The Appellate Authority had upheld the said Order rejecting the refund. The DSGI for the Appellants submitted that the CGST Act and the relevant provisions for refund of ITC have already been examined and decided by the Apex Court in the case of Union of India v. VKC Footsteps (India) (P) Ltd. (2022) and the Appeal may be disposed of as the interpretation rendered therein is binding. On the other hand, the counsel for the Respondents contended that in a Writ Appeal, the scope of interference is very limited and narrow, relying upon the Judgment of the Supreme Court in the case of Airports Authority of India v. Pradip Kumar Banerjee (2025).

Court’s Observations

The High Court in the above context of the case, noted, “With great respect, we cannot agree with the opinion rendered in the impugned judgment as it is contrary to the opinion of the Hon’ble Supreme Court in VKC Footsteps (supra). Admittedly, VKC Footsteps (supra) was not brought to the notice of the learned Single Judge. With the clear language which has been adopted by Parliament while enacting the provisions of section 54(3), the opinion would involve a judicial re-writing of the provision which is impermissible in law. It would require us to add an additional clause in section 54(3) to enable the refund on closure of business beyond clauses (i) and (ii) thereof. This would lead to recognising an entitlement to refund beyond what was contemplated by the Parliament.”

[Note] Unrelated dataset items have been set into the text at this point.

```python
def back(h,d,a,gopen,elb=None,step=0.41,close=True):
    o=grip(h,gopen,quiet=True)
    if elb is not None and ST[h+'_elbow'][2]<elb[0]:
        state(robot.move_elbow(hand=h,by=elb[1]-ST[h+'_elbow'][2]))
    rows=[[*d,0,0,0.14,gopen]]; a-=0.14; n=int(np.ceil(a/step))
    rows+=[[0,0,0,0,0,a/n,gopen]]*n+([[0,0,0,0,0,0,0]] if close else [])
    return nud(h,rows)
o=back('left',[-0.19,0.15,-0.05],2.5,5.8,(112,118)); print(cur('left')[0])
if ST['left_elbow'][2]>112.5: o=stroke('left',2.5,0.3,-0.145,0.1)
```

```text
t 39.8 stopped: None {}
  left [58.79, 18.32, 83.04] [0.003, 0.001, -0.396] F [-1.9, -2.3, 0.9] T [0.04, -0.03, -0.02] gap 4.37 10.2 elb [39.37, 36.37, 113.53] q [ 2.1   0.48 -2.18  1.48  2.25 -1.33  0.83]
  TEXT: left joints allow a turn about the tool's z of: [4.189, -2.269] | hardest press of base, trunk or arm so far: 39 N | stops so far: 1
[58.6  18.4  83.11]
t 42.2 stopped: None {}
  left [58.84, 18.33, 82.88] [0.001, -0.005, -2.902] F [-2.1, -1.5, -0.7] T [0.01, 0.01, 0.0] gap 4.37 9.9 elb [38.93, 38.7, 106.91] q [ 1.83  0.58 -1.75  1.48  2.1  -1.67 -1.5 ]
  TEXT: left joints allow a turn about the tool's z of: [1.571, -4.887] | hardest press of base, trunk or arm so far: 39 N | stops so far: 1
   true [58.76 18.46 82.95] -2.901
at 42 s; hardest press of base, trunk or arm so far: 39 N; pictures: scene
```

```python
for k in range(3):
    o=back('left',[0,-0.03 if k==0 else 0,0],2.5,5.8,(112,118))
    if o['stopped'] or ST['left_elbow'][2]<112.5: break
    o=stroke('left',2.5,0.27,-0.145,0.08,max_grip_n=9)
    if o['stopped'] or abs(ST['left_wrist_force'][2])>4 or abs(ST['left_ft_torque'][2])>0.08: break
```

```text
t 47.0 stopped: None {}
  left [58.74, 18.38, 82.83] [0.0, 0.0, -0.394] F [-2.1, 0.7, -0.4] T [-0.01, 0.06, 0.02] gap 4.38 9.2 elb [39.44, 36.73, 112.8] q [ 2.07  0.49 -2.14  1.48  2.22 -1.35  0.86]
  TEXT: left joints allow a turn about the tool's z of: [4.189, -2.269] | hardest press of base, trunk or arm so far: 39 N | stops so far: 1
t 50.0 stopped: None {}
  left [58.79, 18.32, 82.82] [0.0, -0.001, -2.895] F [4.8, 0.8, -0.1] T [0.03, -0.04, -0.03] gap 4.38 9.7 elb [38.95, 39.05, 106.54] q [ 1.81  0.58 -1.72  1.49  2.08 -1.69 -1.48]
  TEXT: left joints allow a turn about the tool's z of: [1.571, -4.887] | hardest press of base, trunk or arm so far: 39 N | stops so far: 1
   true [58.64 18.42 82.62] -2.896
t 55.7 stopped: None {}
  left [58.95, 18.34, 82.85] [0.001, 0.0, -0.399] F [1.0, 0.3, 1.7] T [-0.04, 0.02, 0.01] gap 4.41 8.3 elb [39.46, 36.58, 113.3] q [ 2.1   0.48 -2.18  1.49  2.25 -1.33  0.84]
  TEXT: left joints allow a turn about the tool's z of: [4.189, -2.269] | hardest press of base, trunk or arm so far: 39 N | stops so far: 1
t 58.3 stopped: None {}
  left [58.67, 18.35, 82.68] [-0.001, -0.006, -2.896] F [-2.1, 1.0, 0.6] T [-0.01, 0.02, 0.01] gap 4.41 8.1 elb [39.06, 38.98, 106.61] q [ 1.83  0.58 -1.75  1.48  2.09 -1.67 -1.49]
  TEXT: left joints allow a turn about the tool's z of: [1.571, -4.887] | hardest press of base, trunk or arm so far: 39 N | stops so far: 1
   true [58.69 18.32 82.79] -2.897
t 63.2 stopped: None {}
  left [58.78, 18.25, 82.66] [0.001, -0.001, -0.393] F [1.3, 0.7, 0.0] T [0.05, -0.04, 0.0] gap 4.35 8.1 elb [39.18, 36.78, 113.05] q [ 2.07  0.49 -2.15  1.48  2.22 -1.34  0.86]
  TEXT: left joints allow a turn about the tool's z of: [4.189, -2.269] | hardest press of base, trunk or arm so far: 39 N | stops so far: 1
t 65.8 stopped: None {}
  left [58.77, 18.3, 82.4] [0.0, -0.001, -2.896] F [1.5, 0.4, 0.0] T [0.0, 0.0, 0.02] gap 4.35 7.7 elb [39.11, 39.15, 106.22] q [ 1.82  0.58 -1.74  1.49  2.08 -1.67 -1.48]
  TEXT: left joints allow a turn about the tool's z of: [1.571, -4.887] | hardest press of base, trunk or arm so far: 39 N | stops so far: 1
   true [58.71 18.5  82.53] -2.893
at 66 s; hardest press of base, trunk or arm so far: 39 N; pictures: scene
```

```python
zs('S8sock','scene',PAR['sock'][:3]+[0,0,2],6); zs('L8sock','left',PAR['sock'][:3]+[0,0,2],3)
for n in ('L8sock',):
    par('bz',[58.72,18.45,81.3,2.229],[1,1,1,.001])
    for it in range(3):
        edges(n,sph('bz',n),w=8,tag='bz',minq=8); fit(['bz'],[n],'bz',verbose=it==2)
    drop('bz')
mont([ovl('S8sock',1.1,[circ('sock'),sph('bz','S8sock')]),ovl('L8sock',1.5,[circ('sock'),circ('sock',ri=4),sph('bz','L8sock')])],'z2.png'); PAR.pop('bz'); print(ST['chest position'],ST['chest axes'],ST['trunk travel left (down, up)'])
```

The Court was of the view that the opinion that there is no express prohibition in Section 49(6) read with Sections 54 and 54(3) of the CGST Act for claiming a refund on closure of unit is not correct. It added that Section 54(3), in fact, is a restriction to the refund on account of closure of unit as it does not fall on either of its two clauses.

“The impugned opinion deviates from well-settled principles of statutory interpretations of taxing statutes and ventures into the legislative domain reserved for Parliament”, it remarked.

The Court said that it could not have been held that the Appellants were retaining tax without the authority of law. It further noted that although, SICPA pleaded in the Writ Petition that at the time of sale of assets/inventory/machines they had reversed the ITC as per applicable provisions under GST law, they did not specifically plead that it was done under Section 29 of the CGST Act.

“The appellant denied this assertion of SICPA for want of knowledge. SICPA did not provide any details or proof of reversal of ITC in the writ petition. It was contended by the appellant that the accumulated credit must be reversed under section 29(5) of the CGST Act and no refund can be granted under section 49(6) and section 54, read with the relevant rules”, it observed.

Conclusion

The Court agreed with the Appellant’s submission that the accumulated credit must be reversed under Section 29(5) and no refund can be granted under Section 49(6) and Section 54 of the CGST Act and the relevant rules.

“As SICPA did not furnish proof of such reversal or any details thereof and the appellant denied this assertion, it may not be proper to adjudicate upon this issue and we refrain from doing so as it would involve fact finding beyond the pleadings before us. However, we are certain that the writ petition was not maintainable as SICPA had not provided sufficient material to establish the facts asserted crucial to the determination as to whether an amount of Rs.4,37,61,402/- was liable to be refunded to them”, it also said.

The Court, therefore, concluded that there has been no violation of any Constitutional or statutory right of SICPA for which a writ could lie.

Accordingly, the High Court allowed the Writ Appeal and set aside the impugned Judgment.

Cause Title- Union of India & Ors. v. SICPA India Private Limited & Anr. (Case Number: W.A. No. 02 of 2025)

Appearance:

Appellants: DSGI Sangita Pradhan, Advocates Natasha Pradhan, and Sittal Balmiki.

Respondents: Advocates Ankit Kanodia and Passang Tshering Bhutia.